И тогда всю силу моего воображения, все возможности моих чувств, весь опыт моей жизни я обратил на мысль о женщине. Долгие ночи я находился во власти этой мысли; долгие часы днем – в лесу, в городе, в ресторане, – я был погружен в это состояние, которого я раньше не испытывал с такой силой; это было настолько непреодолимо, что должно было найти себе какое-либо приложение; тогда я написал об этом книгу, эротическую и мечтательную, – и после которой я лишний раз убедился во всей неправильности моих представлений.

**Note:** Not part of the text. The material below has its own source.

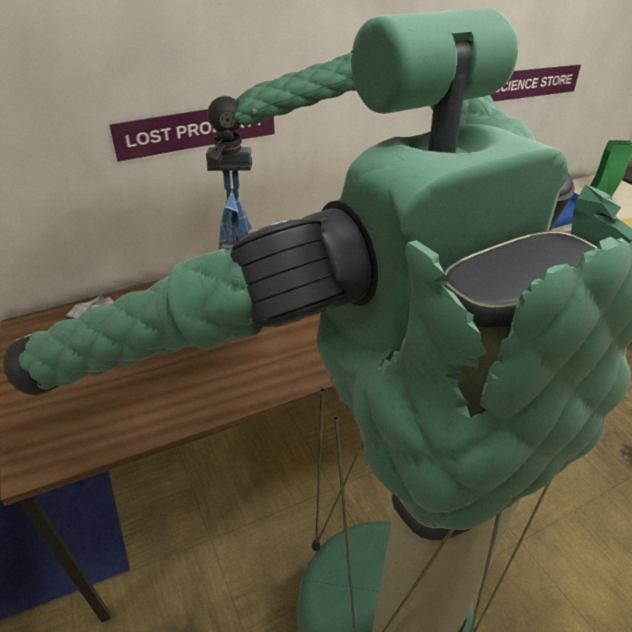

Я очень долго был чужд мысли о женщине. В том возрасте, когда впервые приходит это почти непобедимое желание, я был всецело поглощен стремлением к физическому изнеможению; это было то же желание, странным образом принявшее иную форму. Я делал десятки верст ежедневно с самой большой быстротой, какая была мне доступна, – летом на велосипеде, зимой на лыжах, – я занимался гимнастикой и достиг того, что мне предлагали поступить в цирк в качестве акробата; тело мое было всегда покрыто синяками, вечером я едва успевал сесть на диван или в кресло и тотчас засыпал таким крепким сном, что не чувствовал, как меня раздевали и переносили в мою кровать. Потом были книги, и война, и литература, сильно занимавшая меня одно время, потом были голод и физическая работа, – и только тогда все кончилось.

Ничто и никогда не казалось мне таким кощунственным, таким неоправдываемым, как соединение далекого и прозрачно-чистого чувства к тем женщинам, которые окружали меня в детстве, – с этим черным зрением, с этой невыносимой душностью тела, которые сопровождали всякое мое движение и каждую мысль, когда я находился во власти этого желания. Ничто не могло быть более оскорбительно и печально; и я чувствовал себя так, как человек, считавший все окружающее его хорошим и чистым и которому однажды показали вдруг всю ужасную позорность этого, – как человек, которого до сих пор безжалостно обманывали в том, что он считал самым лучшим.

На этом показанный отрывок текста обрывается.